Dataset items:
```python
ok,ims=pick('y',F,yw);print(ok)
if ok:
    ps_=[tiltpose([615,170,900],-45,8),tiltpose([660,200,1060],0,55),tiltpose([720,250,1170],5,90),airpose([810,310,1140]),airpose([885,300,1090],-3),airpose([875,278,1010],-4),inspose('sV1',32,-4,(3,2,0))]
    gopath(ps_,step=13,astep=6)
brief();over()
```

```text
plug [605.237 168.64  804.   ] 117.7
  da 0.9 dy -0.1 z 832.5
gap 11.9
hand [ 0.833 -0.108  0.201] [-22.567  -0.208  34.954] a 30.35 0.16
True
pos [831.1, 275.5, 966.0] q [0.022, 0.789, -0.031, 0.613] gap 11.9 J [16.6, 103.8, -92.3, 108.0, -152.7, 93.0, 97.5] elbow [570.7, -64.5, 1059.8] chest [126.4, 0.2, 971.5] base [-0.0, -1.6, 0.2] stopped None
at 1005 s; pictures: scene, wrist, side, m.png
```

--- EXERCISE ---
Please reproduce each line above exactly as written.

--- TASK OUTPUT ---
```python
ok,ims=pick('y',F,yw);print(ok)
if ok:
    ps_=[tiltpose([615,170,900],-45,8),tiltpose([660,200,1060],0,55),tiltpose([720,250,1170],5,90),airpose([810,310,1140]),airpose([885,300,1090],-3),airpose([875,278,1010],-4),inspose('sV1',32,-4,(3,2,0))]
    gopath(ps_,step=13,astep=6)
brief();over()
```

```text
plug [605.237 168.64  804.   ] 117.7
  da 0.9 dy -0.1 z 832.5
gap 11.9
hand [ 0.833 -0.108  0.201] [-22.567  -0.208  34.954] a 30.35 0.16
True
pos [831.1, 275.5, 966.0] q [0.022, 0.789, -0.031, 0.613] gap 11.9 J [16.6, 103.8, -92.3, 108.0, -152.7, 93.0, 97.5] elbow [570.7, -64.5, 1059.8] chest [126.4, 0.2, 971.5] base [-0.0, -1.6, 0.2] stopped None
at 1005 s; pictures: scene, wrist, side, m.png
```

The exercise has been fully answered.